Je ne dis pas que cela n’aurait pas été techniquement possible, mais le bon sens me dit que si les espions chinois voulaient traquer les homosexuels dans l’armée, ils auraient des moyens plus faciles, comme s’inscrire sur l’un des dizaines d’autres sites de rencontres non chinois.
Comme l’a écrit William Reinsch, du Centre for Strategic and International Studies, un groupe de réflexion de Washington : « Je ne vois pas très bien à quelles fins néfastes les Chinois pourraient utiliser ces données, qui sont essentiellement les mêmes que celles collectées par Facebook, LinkedIn et d’autres applications. »
Les Américains sont exposés en permanence à la partialité des médias, a-t-il souligné : « Tous ces mensonges se font passer pour des mensonges plutôt que pour la vérité. Qu’il s’agisse de mensonges chinois, russes ou américains n’a aucune importance. »
L’inquiétude devrait concerner en premier lieu les mensonges, et non le fait qu’ils puissent venir de Chine.
La prolifération des menaces à la sécurité nationale rend ce concept de plus en plus insignifiant. « Si tout est défini comme étant de la sécurité nationale, rien n’est une priorité de sécurité nationale », a déclaré Drezner.
Il se plaint également de l’utilisation cynique et abusive du terme par les « entrepreneurs politiques » qui « veulent que l’administration, les membres du Congrès et les autres décideurs de la politique étrangère américaine qualifient leur problème de priorité de sécurité nationale, dans l’espoir d’obtenir davantage d’attention et de ressources ».

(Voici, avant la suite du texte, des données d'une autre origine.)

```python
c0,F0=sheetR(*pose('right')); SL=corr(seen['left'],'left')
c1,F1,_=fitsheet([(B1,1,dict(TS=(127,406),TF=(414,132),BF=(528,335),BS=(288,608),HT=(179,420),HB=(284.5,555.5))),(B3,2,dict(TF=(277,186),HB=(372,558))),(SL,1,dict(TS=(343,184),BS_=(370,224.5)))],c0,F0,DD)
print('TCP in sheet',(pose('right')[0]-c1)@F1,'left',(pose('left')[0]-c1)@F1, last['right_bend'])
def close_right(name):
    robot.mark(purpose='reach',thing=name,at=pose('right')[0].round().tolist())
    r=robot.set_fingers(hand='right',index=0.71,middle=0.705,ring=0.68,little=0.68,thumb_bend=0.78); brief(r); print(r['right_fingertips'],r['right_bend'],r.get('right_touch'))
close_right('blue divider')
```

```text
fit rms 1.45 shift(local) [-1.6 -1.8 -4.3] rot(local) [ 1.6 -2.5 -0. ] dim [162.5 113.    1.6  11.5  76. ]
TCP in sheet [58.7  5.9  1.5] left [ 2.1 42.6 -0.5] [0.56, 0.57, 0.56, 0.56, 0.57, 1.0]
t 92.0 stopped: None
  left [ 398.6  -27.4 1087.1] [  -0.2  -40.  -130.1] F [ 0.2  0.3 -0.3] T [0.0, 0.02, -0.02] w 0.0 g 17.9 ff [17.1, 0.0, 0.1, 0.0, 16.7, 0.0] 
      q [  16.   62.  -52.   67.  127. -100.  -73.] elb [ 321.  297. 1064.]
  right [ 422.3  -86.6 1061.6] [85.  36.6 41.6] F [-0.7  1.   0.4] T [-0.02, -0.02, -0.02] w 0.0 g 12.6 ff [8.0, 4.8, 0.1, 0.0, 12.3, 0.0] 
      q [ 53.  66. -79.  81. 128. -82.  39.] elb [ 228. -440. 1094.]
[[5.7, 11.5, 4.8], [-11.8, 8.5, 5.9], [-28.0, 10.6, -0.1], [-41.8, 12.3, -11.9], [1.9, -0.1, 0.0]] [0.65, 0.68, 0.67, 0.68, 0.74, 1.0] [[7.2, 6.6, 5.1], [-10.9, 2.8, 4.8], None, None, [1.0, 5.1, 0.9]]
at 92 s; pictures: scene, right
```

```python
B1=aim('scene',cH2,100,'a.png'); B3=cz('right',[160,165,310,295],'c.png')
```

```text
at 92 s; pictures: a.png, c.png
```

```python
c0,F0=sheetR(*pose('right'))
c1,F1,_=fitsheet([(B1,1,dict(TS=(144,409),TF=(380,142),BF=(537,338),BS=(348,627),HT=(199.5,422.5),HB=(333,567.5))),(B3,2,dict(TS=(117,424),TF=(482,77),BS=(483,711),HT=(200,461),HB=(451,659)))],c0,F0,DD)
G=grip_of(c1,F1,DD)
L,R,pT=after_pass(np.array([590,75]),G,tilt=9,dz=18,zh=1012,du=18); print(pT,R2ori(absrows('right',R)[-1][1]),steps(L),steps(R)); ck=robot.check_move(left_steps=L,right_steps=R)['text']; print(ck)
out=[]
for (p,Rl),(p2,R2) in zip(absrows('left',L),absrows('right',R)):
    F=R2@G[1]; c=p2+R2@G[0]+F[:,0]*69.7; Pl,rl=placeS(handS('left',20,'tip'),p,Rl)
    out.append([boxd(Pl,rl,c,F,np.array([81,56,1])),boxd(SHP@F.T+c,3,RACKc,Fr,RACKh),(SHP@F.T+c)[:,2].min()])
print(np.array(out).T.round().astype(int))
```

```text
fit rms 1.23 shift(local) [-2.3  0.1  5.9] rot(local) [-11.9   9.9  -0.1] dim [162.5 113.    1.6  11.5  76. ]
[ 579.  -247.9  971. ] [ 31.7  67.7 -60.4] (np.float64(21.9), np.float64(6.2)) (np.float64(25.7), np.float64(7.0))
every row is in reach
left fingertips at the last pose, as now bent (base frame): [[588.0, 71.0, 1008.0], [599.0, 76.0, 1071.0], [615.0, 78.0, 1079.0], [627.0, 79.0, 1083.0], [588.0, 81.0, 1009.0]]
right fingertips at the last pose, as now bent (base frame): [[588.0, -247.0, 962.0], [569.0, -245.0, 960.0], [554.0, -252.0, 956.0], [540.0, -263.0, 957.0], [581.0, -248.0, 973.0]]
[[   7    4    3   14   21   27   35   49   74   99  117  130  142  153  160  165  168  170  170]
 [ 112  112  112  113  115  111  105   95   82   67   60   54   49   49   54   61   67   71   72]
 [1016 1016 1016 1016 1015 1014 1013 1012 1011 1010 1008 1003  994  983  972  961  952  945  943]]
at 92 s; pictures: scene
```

Les États-Unis doivent « redimensionner » leur concept de sécurité nationale, a-t-il déclaré, ce qui non seulement réduirait le stress budgétaire mais rendrait également les menaces réelles, graves et les plus imminentes beaucoup plus visibles.
Mais le plus difficile est que l’angoisse liée à la sécurité nationale est profondément ancrée dans une psychologie de la peur. Dans son livre, L'Amérique craintiveBenjamin Radford décrit le rôle important de la peur dans la confusion des perceptions aux États-Unis. En traquant les peurs fantômes amplifiées par les réseaux sociaux, Radford appelle les Américains à faire la différence entre les menaces légitimes et les exagérations amplifiées.
Dans La psychologie d'une superpuissanceChristopher Fettweis examine l'exceptionnalisme au cœur de la politique étrangère américaine et suggère qu'il favorise le besoin des Américains de tout contrôler, du commerce aux conflits. Il rejette une grande partie des inquiétudes américaines comme irréalistes et frivoles, et associe l'augmentation du pouvoir à une paranoïa croissante associée à la perte du pouvoir.
Il y a là un profond paradoxe qui touche au cœur de l'obsession des Etats-Unis pour la sécurité nationale. D'abord, et malgré l'opinion largement répandue selon laquelle les Etats-Unis sont entourés de menaces graves et imminentes, les sondages internationaux décrivent régulièrement les Etats-Unis comme l'une des plus grandes menaces pour la paix mondiale, voire pour la démocratie.
Certes, la sécurité nationale est une question sérieuse. Mais comme le conclut Reinsch : « Au lieu d’agir par peur, nous devrions agir par force. »
David Dodwell est PDG du cabinet de conseil en politique commerciale et relations internationales Strategic Access, spécialisé dans les développements et les défis auxquels la région Asie-Pacifique a été confrontée au cours des quatre dernières décennies.